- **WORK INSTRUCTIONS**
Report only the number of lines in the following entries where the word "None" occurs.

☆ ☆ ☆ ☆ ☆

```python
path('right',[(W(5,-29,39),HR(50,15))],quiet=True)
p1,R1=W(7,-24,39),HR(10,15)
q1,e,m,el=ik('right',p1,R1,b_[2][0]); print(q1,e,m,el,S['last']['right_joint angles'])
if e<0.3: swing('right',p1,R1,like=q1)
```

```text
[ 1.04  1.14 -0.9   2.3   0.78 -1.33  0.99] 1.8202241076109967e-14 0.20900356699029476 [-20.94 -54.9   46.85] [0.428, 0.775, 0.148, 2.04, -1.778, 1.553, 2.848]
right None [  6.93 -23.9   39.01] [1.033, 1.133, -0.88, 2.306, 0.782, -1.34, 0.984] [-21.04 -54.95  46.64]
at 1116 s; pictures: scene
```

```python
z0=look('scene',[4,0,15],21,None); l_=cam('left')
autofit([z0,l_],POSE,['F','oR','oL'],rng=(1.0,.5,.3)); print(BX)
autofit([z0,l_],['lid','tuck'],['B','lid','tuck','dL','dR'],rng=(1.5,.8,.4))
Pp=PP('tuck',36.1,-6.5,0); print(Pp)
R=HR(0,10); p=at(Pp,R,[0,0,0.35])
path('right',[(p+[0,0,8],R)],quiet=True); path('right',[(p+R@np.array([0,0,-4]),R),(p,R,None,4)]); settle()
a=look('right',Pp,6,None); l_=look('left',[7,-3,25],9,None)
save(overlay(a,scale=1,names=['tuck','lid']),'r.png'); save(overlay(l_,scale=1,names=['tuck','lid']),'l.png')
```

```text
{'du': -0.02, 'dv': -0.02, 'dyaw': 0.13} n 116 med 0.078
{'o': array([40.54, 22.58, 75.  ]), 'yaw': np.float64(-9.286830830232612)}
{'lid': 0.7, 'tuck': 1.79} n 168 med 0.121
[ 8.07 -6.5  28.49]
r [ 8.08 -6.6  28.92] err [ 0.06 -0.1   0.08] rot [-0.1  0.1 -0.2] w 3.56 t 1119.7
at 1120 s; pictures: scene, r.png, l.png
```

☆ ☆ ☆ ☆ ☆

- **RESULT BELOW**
4